F.E.A.R. Busters

This article examines the greatest factor obstructing performance achievement in golf – fear. Four areas of fear are revealed for greater athlete awareness of their properties, as well as ways to overcome them during competitive play. 

Countless acronyms have been cleverly created from the word ‘fear’. For this discussion, F.E.A.R. stands for: Fateful Emotions Achieve Regret.

  • Fateful: The dominant fear, for which others fall under; fear conditioned by the unknown.
  • Emotions: Fear conditioned by perceptions of what others think.
  • Achieve: Fear conditioned by thoughts of success.
  • Regret: Fear conditioned by thoughts of failure.
Each fear is examined to demonstrate its affects on performance, and ways to prevent it from occurring in your next performance.
Fateful
Mac McLendon shot a first round 75 at the 1979 Masters, after which he told his wife, “I’m playing so badly, I just know I’m going to hit somebody. In fact, whatever you do tomorrow don’t get out in front of me.” The next morning, McLendon hooked his drive off the first tee and the ball hit his wife. In his words, “I had one shot that may go down in history as the most accurate shot in golf.” 
 
Performing well is a process that requires the ability to repeatedly regain focus, control, and composure. Those who master this process are often skilled at being comfortable with the uncomfortable, and accepting what comes from their actions.  Embrace the process of performance by making it purposeful for you.

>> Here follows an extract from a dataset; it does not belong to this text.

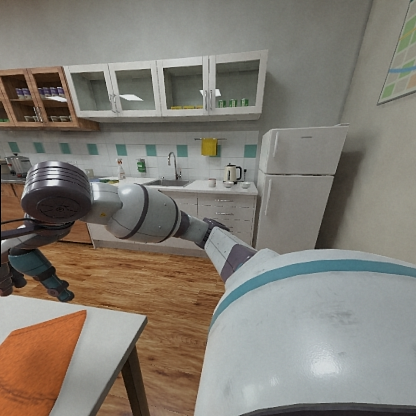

Purpose indicates conscious intention through a committed self. Clear, rational thinking underscores deliberate behaviors and actions, and affirms commitment toward a plan for the now. Those who lack purpose can lack genuine self-awareness, and suffer from irrational thinking.

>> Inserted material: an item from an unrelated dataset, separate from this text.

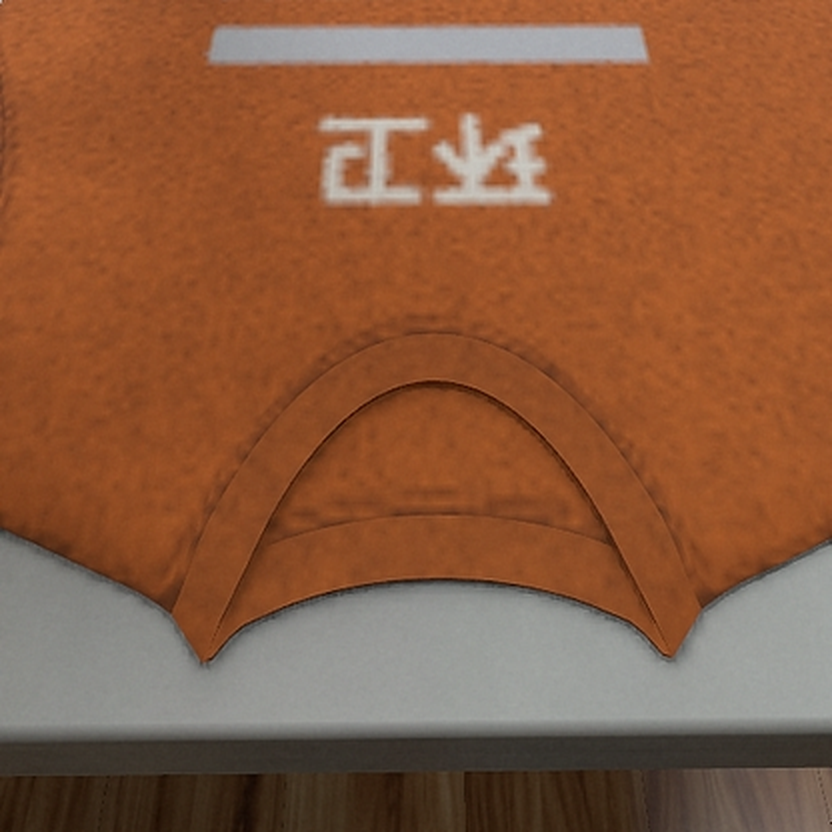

When purposeful thoughts, behaviors, and actions drive your performance you can learn to master the process of performing. Those who perform without purpose are more likely to be affected by negative and distorted thinking, leading to unwanted behaviors and actions. Through purposeful play you’ll also learn to enjoy the game more and perform with greater confidence. So, have a purpose in everything you do.
Emotions
During the January 1993 Super Bowl, Leon Lett of the Cowboys, recovered a loose ball and ran 60 yards for what appeared to be a momentous touchdown. Just before he reached the goal line, Don Beebe of the Bills tracked him down from behind and knocked the ball loose. Though the Cowboys went on to win, Lett became haunted by the pre-score turnover, and Beebe became immortalized for his hustle. 
 
In November of 1993, during the following season, the Cowboys blocked a final seconds field goal attempt by the Dolphins to secure a Thanksgiving Day game victory. As the ball rolled around on the turf, most of the Cowboys kept their distance, knowing that as long as none of them touched the ball the victory would be sealed. Surprisingly, Lett attempted to recover the ball but couldn’t reel it in, allowing the Bills to recover it. This time, the ensuing field goal attempt was good. 
 
In the years following, Lett was quiet about what went through his mind during both of those episodes. One could surmise that he hadn’t fully processed what happened during the Super Bowl, and that his actions in the November game suggest he was both caught up in the fever of the play and hyper-focused on redeeming himself in the eyes of others. 
 
Critical to performing well involves controlling the controllables. Regardless of when something occurs, if it’s out of your control you must let it go. To unlock mind-muscle memory and trigger unconscious performance execution you must focus on areas within your control. In so doing you’ll discover greater purpose, confidence, and attention to task-oriented initiatives.
 
Achieve
With time expired in the 2005 Conference USA basketball tournament finals, Darius Washington of Memphis stepped to the free throw line trailing Louisville by two points. He had three free throw opportunities to win the game.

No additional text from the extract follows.